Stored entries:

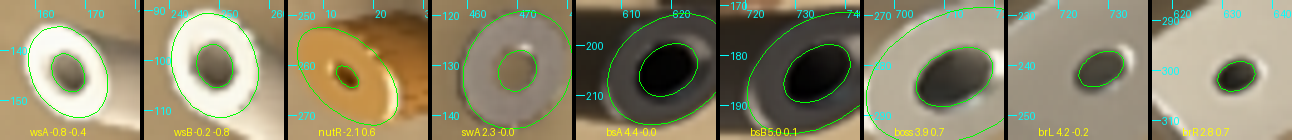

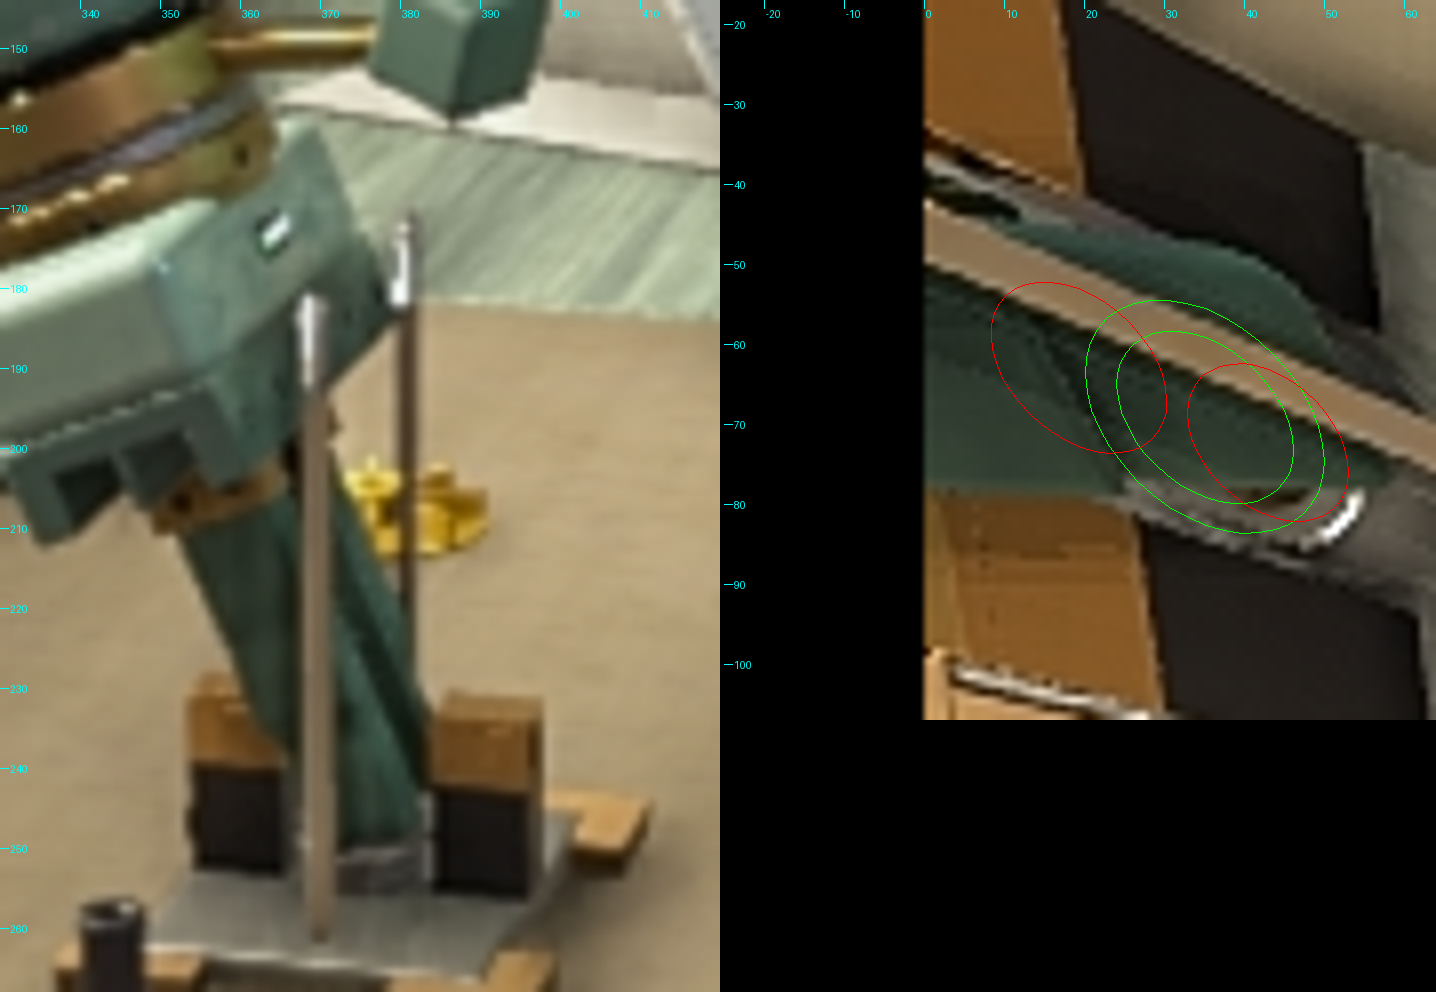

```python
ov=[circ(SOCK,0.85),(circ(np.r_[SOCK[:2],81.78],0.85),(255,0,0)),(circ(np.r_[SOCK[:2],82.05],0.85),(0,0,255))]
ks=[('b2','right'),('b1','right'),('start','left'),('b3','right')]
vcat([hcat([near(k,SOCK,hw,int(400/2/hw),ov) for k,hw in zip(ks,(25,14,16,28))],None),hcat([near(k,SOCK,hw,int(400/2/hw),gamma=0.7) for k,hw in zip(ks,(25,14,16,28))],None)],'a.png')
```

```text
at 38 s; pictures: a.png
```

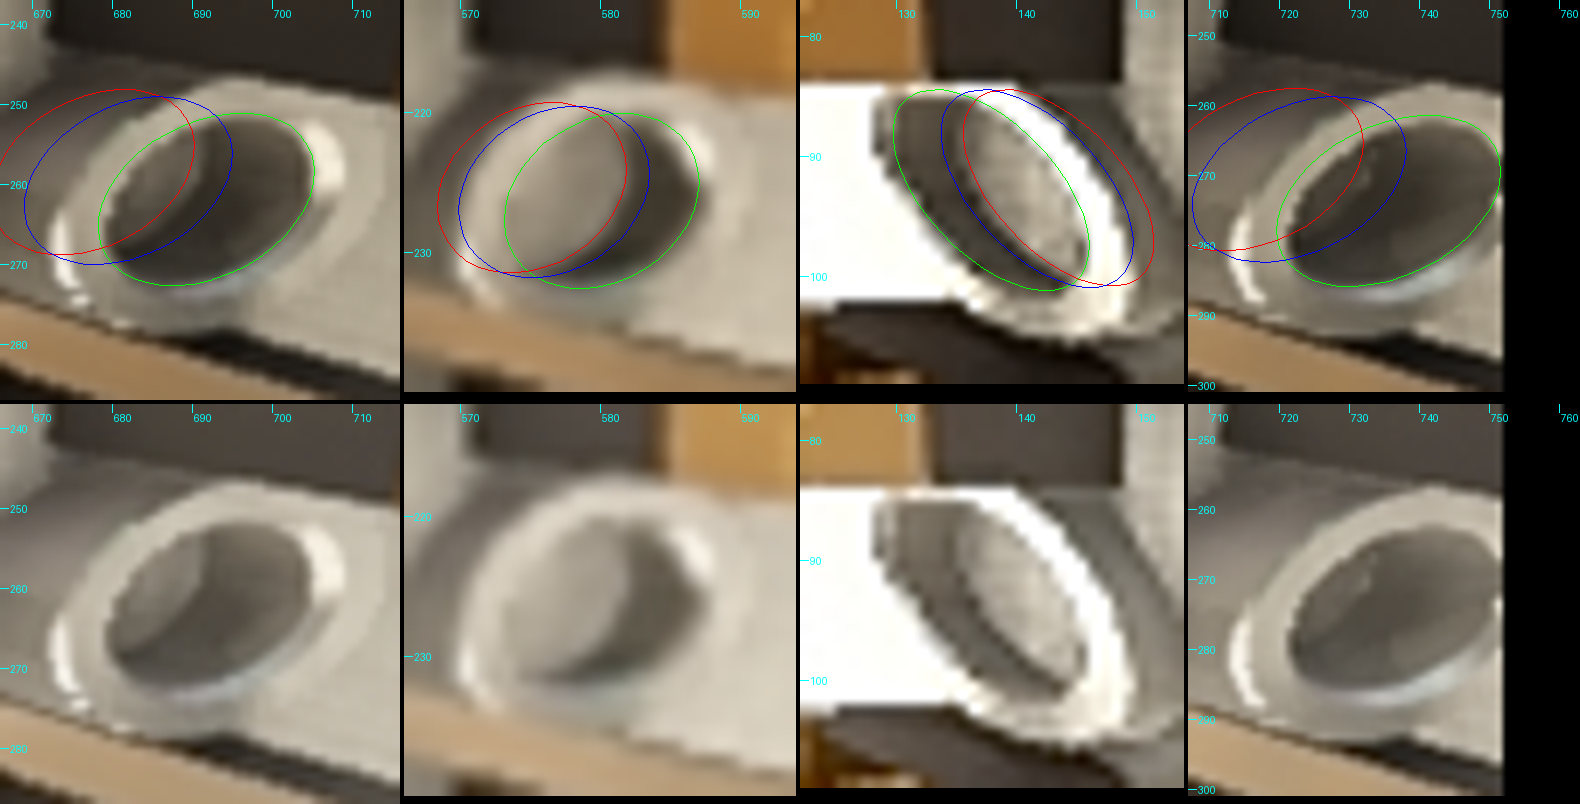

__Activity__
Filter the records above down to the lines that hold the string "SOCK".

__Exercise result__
ov=[circ(SOCK,0.85),(circ(np.r_[SOCK[:2],81.78],0.85),(255,0,0)),(circ(np.r_[SOCK[:2],82.05],0.85),(0,0,255))]
vcat([hcat([near(k,SOCK,hw,int(400/2/hw),ov) for k,hw in zip(ks,(25,14,16,28))],None),hcat([near(k,SOCK,hw,int(400/2/hw),gamma=0.7) for k,hw in zip(ks,(25,14,16,28))],None)],'a.png')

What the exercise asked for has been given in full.